There’s one obvious point I rarely see made in discussions of the Emergency Contraception controversy: most of the women who take it aren’t pregnant, and wouldn’t have become pregnant. As those who’ve spent thousands on infertility treatment know too well, unprotected sex does not lead directly to pregnancy. According to a couple of different sources, the average woman has an 8 or 9 percent chance of getting knocked up at the most fertile point in her cycle. I suck at math, but I’m pretty sure that means statistically, crossing your fingers and hoping really hard you’re not pregnant after unprotected sex has a better than 90 percent success rate.
So in the vast majority of cases, the question of whether EC prevents conception or interferes with implantation is moot: sperm and egg were never gonna hook up anyway. Even if you believe it is an abortifacient, the number of “abortions” it will cause is negligible. Yeah, yeah, one is too many. But considering it’s apparently impossible to prove how EC works, and we can only assume it’s preventing pregnancy at all in maybe 6 or 7 out of 100 women who take it (1 or 2 will end up pregnant anyway), aren’t there better battles to fight?

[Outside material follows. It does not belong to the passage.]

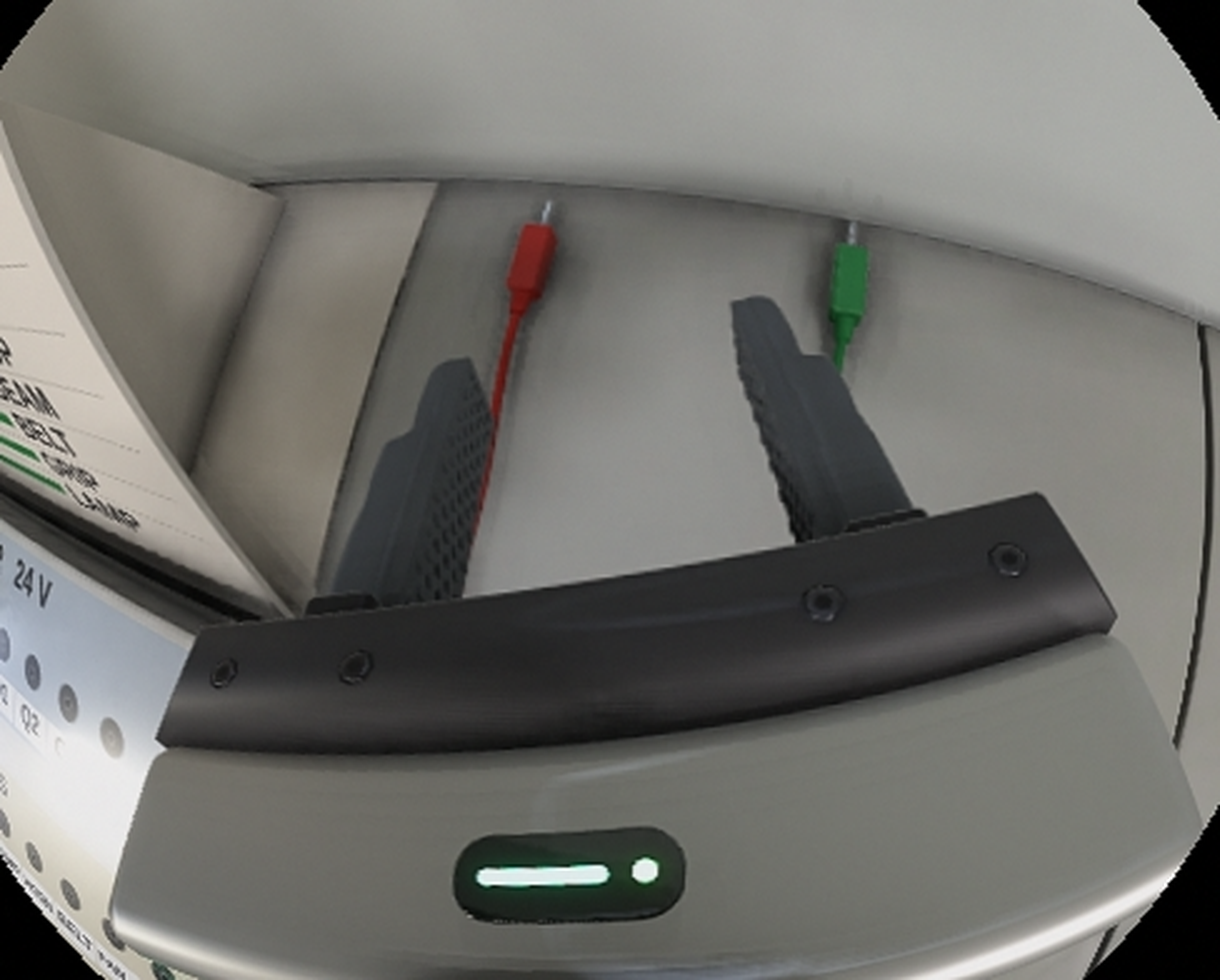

The thing is, if you’re a woman who might be pregnant, you’re not thinking in terms of statistics; you’re thinking in terms of the people you know who’ve gotten pregnant accidentally, the people you’ve heard about, and how very, very much you do not want to join their ranks. Even if the odds are on your side, the stakes are way too fucking high to take the gamble.The number one purpose of EC is not contraception or abortion–it’s peace of mind. The whole fucking point is that if you take it, you can mostly stop worrying about whether you’re pregnant, which you probably weren’t anyway.
I’ve taken EC once, in a committed relationship, after a generally reliable form of contraception failed. It wasn’t easy or convenient, by any means; I spent most of the day between pills puking my guts out, and that evening in bed with a migraine so bad I could do nothing but weep. (As any actually pregnant woman can tell you, getting blasted with hormones is no fucking fun.) And that was after the doctor who prescribed it–a man who’d never met me, who knew nothing about my medical history, my sexual history, or the relationship I was in at the time–snotted, “Next time, try the pill” at me as he wrote the prescription. (I still don’t even get that… “Next time” sorta suggests it’s already too late for the pill, doesn’t it?)

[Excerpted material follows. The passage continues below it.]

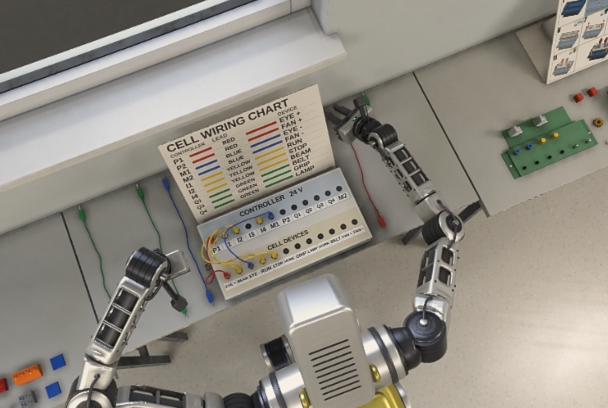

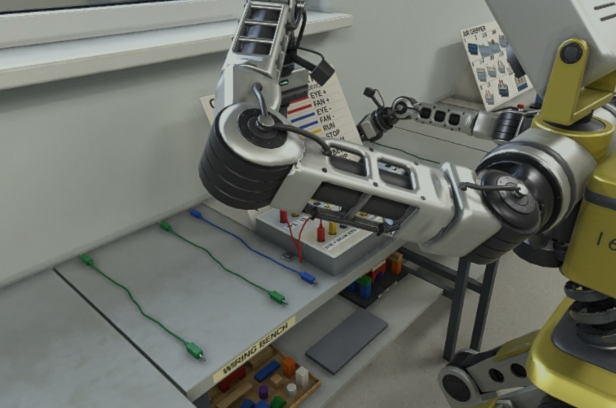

So, let’s recap. I was a voting adult (and then some), in a long-term monogamous relationship, using birth control responsibly. And I had an accident. I then endured humiliation by a judgmental doctor and spent 24 hours in physical agony, just to insure that I would not become pregnant, even though the chances of that were awfully slight to begin with. That is not remotely the way I would choose to go about things. But it would have been even worse to spend weeks after that wondering if I was pregnant, and much, much worse to lose the gamble and be confronted with an unwanted pregnancy.
The controversy over EC is not about whether it “kills babies.” It is about whether women should be allowed to have sex and maintain their peace of mind. I’d argue that most debates over reproductive freedom come down to that basic issue, but this one does unquestionably. Most of the women who take EC are not and would not have become pregnant. Why does that fact keep getting lost in these discussions?
Before I descend into complete bitterness yet again, big love to Blagojevich. I don’t give a crap if he’s “only doing it for re-election.” I am fucking thrilled to live in a state where that’s what will get you elected.


That’s “Blah-go-yah-vich” for out-of-staters.